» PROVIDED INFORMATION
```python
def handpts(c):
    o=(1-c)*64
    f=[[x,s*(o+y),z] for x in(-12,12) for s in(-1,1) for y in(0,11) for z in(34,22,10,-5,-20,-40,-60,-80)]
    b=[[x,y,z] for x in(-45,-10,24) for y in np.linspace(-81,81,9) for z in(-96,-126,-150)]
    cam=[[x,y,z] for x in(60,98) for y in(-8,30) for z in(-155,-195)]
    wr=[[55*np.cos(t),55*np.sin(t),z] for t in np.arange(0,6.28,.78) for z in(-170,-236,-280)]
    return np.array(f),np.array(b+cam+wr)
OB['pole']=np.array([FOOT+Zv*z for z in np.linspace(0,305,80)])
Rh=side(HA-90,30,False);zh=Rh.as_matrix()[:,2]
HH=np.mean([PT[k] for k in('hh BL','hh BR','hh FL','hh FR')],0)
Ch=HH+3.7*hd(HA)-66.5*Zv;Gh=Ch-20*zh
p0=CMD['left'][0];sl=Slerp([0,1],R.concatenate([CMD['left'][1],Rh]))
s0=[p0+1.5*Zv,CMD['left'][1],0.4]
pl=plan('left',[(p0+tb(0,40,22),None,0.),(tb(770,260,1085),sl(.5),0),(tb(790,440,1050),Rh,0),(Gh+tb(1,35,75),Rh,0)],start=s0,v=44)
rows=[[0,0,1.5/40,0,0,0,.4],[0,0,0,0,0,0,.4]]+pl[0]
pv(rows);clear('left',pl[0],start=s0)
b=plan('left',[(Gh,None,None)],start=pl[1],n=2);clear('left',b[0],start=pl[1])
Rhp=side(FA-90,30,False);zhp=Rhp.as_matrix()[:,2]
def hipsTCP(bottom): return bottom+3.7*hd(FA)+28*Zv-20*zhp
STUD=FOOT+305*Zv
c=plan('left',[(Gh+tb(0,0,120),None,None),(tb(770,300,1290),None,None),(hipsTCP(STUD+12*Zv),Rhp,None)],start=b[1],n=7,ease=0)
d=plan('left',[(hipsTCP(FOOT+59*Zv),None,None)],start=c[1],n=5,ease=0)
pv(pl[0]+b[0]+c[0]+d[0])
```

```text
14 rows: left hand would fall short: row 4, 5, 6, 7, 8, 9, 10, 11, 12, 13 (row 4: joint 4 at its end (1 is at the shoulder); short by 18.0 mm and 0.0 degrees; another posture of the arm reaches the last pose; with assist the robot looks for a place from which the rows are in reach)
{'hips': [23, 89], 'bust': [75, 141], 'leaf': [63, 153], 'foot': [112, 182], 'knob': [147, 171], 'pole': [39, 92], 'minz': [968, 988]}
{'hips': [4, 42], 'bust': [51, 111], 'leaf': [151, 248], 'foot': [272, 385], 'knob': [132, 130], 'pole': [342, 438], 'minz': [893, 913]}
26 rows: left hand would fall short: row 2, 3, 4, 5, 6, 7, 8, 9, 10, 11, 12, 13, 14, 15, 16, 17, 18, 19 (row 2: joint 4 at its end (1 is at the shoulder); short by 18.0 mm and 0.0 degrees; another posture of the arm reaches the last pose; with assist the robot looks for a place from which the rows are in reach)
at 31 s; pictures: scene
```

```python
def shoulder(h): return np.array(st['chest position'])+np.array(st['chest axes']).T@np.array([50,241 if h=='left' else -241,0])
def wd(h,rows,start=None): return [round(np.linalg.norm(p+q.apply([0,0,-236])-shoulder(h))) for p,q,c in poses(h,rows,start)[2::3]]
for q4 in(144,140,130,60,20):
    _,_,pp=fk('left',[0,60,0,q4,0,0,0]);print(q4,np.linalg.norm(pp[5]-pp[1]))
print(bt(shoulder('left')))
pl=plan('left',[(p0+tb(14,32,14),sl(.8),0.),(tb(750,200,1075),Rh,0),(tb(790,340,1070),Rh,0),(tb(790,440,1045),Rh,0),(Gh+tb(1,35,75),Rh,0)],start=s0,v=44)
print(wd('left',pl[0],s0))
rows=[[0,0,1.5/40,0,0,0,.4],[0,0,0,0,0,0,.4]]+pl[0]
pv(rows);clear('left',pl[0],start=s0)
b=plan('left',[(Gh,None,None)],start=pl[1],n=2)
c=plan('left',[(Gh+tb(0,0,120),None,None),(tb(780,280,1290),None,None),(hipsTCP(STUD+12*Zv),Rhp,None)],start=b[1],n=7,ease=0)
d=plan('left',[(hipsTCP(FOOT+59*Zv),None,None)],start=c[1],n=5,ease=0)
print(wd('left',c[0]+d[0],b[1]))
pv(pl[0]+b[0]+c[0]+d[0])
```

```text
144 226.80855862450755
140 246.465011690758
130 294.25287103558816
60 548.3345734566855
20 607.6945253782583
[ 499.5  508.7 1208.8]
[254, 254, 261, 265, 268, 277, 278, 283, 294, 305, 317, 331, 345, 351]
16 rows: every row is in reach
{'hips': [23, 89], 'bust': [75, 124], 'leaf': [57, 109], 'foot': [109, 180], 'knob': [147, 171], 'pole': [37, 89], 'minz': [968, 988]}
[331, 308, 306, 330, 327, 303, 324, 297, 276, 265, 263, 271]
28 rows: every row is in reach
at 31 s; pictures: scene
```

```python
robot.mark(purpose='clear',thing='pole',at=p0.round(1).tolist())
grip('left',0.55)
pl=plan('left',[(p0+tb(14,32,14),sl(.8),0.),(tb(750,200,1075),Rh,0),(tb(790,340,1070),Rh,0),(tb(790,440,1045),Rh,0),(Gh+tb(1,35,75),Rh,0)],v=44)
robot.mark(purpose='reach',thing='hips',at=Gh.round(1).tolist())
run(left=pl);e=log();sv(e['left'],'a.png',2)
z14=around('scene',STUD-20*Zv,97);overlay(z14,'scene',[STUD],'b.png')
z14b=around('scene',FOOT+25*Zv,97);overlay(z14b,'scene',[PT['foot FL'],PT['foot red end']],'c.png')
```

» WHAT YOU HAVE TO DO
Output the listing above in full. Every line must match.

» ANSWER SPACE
```python
def handpts(c):
    o=(1-c)*64
    f=[[x,s*(o+y),z] for x in(-12,12) for s in(-1,1) for y in(0,11) for z in(34,22,10,-5,-20,-40,-60,-80)]
    b=[[x,y,z] for x in(-45,-10,24) for y in np.linspace(-81,81,9) for z in(-96,-126,-150)]
    cam=[[x,y,z] for x in(60,98) for y in(-8,30) for z in(-155,-195)]
    wr=[[55*np.cos(t),55*np.sin(t),z] for t in np.arange(0,6.28,.78) for z in(-170,-236,-280)]
    return np.array(f),np.array(b+cam+wr)
OB['pole']=np.array([FOOT+Zv*z for z in np.linspace(0,305,80)])
Rh=side(HA-90,30,False);zh=Rh.as_matrix()[:,2]
HH=np.mean([PT[k] for k in('hh BL','hh BR','hh FL','hh FR')],0)
Ch=HH+3.7*hd(HA)-66.5*Zv;Gh=Ch-20*zh
p0=CMD['left'][0];sl=Slerp([0,1],R.concatenate([CMD['left'][1],Rh]))
s0=[p0+1.5*Zv,CMD['left'][1],0.4]
pl=plan('left',[(p0+tb(0,40,22),None,0.),(tb(770,260,1085),sl(.5),0),(tb(790,440,1050),Rh,0),(Gh+tb(1,35,75),Rh,0)],start=s0,v=44)
rows=[[0,0,1.5/40,0,0,0,.4],[0,0,0,0,0,0,.4]]+pl[0]
pv(rows);clear('left',pl[0],start=s0)
b=plan('left',[(Gh,None,None)],start=pl[1],n=2);clear('left',b[0],start=pl[1])
Rhp=side(FA-90,30,False);zhp=Rhp.as_matrix()[:,2]
def hipsTCP(bottom): return bottom+3.7*hd(FA)+28*Zv-20*zhp
STUD=FOOT+305*Zv
c=plan('left',[(Gh+tb(0,0,120),None,None),(tb(770,300,1290),None,None),(hipsTCP(STUD+12*Zv),Rhp,None)],start=b[1],n=7,ease=0)
d=plan('left',[(hipsTCP(FOOT+59*Zv),None,None)],start=c[1],n=5,ease=0)
pv(pl[0]+b[0]+c[0]+d[0])
```

```text
14 rows: left hand would fall short: row 4, 5, 6, 7, 8, 9, 10, 11, 12, 13 (row 4: joint 4 at its end (1 is at the shoulder); short by 18.0 mm and 0.0 degrees; another posture of the arm reaches the last pose; with assist the robot looks for a place from which the rows are in reach)
{'hips': [23, 89], 'bust': [75, 141], 'leaf': [63, 153], 'foot': [112, 182], 'knob': [147, 171], 'pole': [39, 92], 'minz': [968, 988]}
{'hips': [4, 42], 'bust': [51, 111], 'leaf': [151, 248], 'foot': [272, 385], 'knob': [132, 130], 'pole': [342, 438], 'minz': [893, 913]}
26 rows: left hand would fall short: row 2, 3, 4, 5, 6, 7, 8, 9, 10, 11, 12, 13, 14, 15, 16, 17, 18, 19 (row 2: joint 4 at its end (1 is at the shoulder); short by 18.0 mm and 0.0 degrees; another posture of the arm reaches the last pose; with assist the robot looks for a place from which the rows are in reach)
at 31 s; pictures: scene
```

```python
def shoulder(h): return np.array(st['chest position'])+np.array(st['chest axes']).T@np.array([50,241 if h=='left' else -241,0])
def wd(h,rows,start=None): return [round(np.linalg.norm(p+q.apply([0,0,-236])-shoulder(h))) for p,q,c in poses(h,rows,start)[2::3]]
for q4 in(144,140,130,60,20):
    _,_,pp=fk('left',[0,60,0,q4,0,0,0]);print(q4,np.linalg.norm(pp[5]-pp[1]))
print(bt(shoulder('left')))
pl=plan('left',[(p0+tb(14,32,14),sl(.8),0.),(tb(750,200,1075),Rh,0),(tb(790,340,1070),Rh,0),(tb(790,440,1045),Rh,0),(Gh+tb(1,35,75),Rh,0)],start=s0,v=44)
print(wd('left',pl[0],s0))
rows=[[0,0,1.5/40,0,0,0,.4],[0,0,0,0,0,0,.4]]+pl[0]
pv(rows);clear('left',pl[0],start=s0)
b=plan('left',[(Gh,None,None)],start=pl[1],n=2)
c=plan('left',[(Gh+tb(0,0,120),None,None),(tb(780,280,1290),None,None),(hipsTCP(STUD+12*Zv),Rhp,None)],start=b[1],n=7,ease=0)
d=plan('left',[(hipsTCP(FOOT+59*Zv),None,None)],start=c[1],n=5,ease=0)
print(wd('left',c[0]+d[0],b[1]))
pv(pl[0]+b[0]+c[0]+d[0])
```

```text
144 226.80855862450755
140 246.465011690758
130 294.25287103558816
60 548.3345734566855
20 607.6945253782583
[ 499.5  508.7 1208.8]
[254, 254, 261, 265, 268, 277, 278, 283, 294, 305, 317, 331, 345, 351]
16 rows: every row is in reach
{'hips': [23, 89], 'bust': [75, 124], 'leaf': [57, 109], 'foot': [109, 180], 'knob': [147, 171], 'pole': [37, 89], 'minz': [968, 988]}
[331, 308, 306, 330, 327, 303, 324, 297, 276, 265, 263, 271]
28 rows: every row is in reach
at 31 s; pictures: scene
```

```python
robot.mark(purpose='clear',thing='pole',at=p0.round(1).tolist())
grip('left',0.55)
pl=plan('left',[(p0+tb(14,32,14),sl(.8),0.),(tb(750,200,1075),Rh,0),(tb(790,340,1070),Rh,0),(tb(790,440,1045),Rh,0),(Gh+tb(1,35,75),Rh,0)],v=44)
robot.mark(purpose='reach',thing='hips',at=Gh.round(1).tolist())
run(left=pl);e=log();sv(e['left'],'a.png',2)
z14=around('scene',STUD-20*Zv,97);overlay(z14,'scene',[STUD],'b.png')
z14b=around('scene',FOOT+25*Zv,97);overlay(z14b,'scene',[PT['foot FL'],PT['foot red end']],'c.png')
```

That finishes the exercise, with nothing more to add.